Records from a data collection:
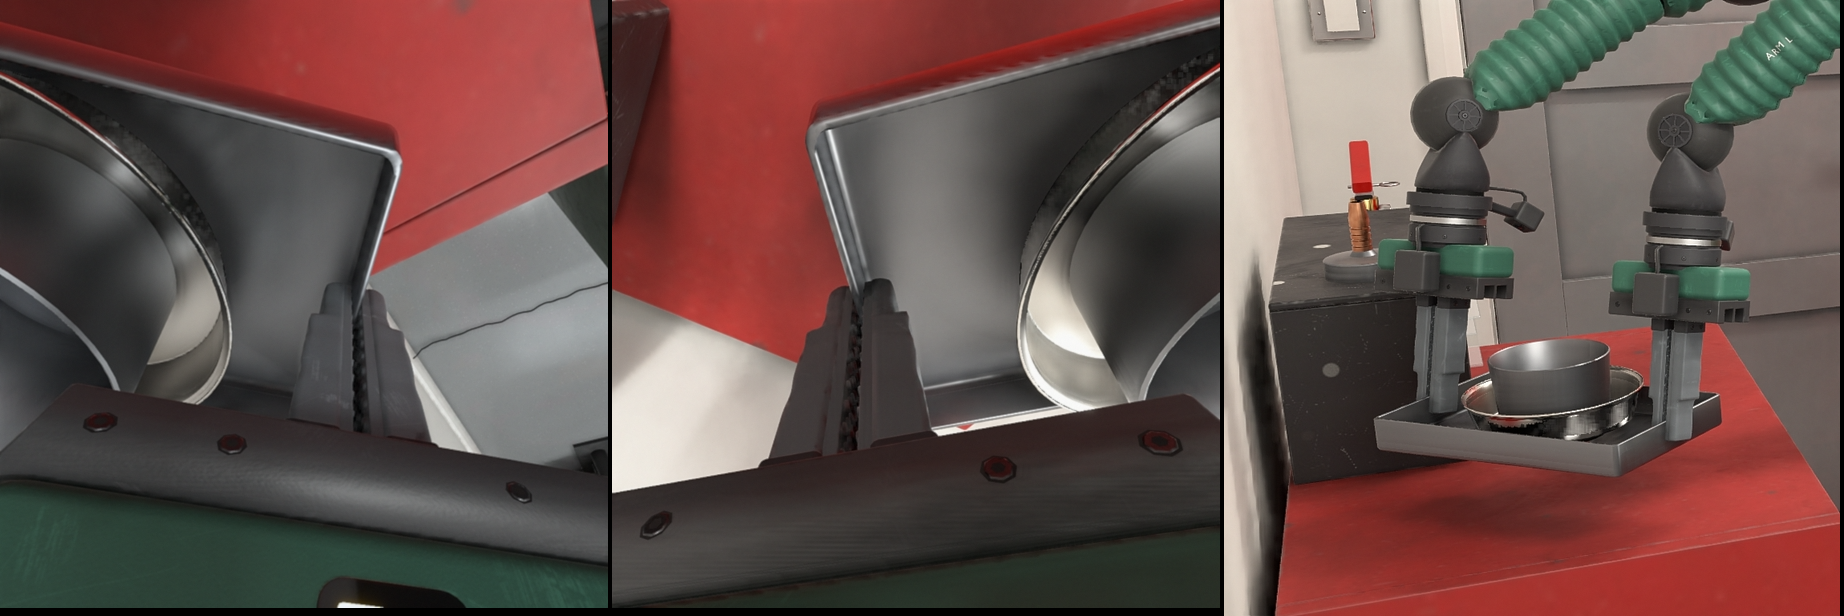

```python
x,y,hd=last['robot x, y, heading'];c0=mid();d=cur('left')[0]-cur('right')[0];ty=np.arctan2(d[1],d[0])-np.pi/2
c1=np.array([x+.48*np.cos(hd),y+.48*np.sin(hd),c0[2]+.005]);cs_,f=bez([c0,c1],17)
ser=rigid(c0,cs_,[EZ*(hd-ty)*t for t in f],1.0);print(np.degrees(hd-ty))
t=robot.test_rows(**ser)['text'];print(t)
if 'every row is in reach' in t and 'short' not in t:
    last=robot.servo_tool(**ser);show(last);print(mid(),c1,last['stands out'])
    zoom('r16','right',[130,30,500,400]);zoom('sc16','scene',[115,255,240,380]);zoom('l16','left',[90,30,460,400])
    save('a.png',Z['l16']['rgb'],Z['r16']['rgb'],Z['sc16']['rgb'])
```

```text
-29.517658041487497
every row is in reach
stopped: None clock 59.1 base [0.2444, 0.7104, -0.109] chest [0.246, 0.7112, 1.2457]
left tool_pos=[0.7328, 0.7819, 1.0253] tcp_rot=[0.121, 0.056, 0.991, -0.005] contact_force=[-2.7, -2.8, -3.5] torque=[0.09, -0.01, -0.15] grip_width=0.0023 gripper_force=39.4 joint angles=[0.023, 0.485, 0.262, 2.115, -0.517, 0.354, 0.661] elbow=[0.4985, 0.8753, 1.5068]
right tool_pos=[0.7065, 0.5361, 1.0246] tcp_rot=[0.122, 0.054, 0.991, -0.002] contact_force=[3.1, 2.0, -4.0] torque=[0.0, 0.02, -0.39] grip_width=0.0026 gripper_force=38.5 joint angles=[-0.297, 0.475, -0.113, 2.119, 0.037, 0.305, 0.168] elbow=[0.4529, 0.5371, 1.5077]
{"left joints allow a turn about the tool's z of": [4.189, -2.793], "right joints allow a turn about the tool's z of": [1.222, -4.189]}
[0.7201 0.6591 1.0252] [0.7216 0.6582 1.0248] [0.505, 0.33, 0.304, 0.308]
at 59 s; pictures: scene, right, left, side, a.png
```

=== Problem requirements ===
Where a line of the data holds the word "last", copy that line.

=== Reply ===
x,y,hd=last['robot x, y, heading'];c0=mid();d=cur('left')[0]-cur('right')[0];ty=np.arctan2(d[1],d[0])-np.pi/2
    last=robot.servo_tool(**ser);show(last);print(mid(),c1,last['stands out'])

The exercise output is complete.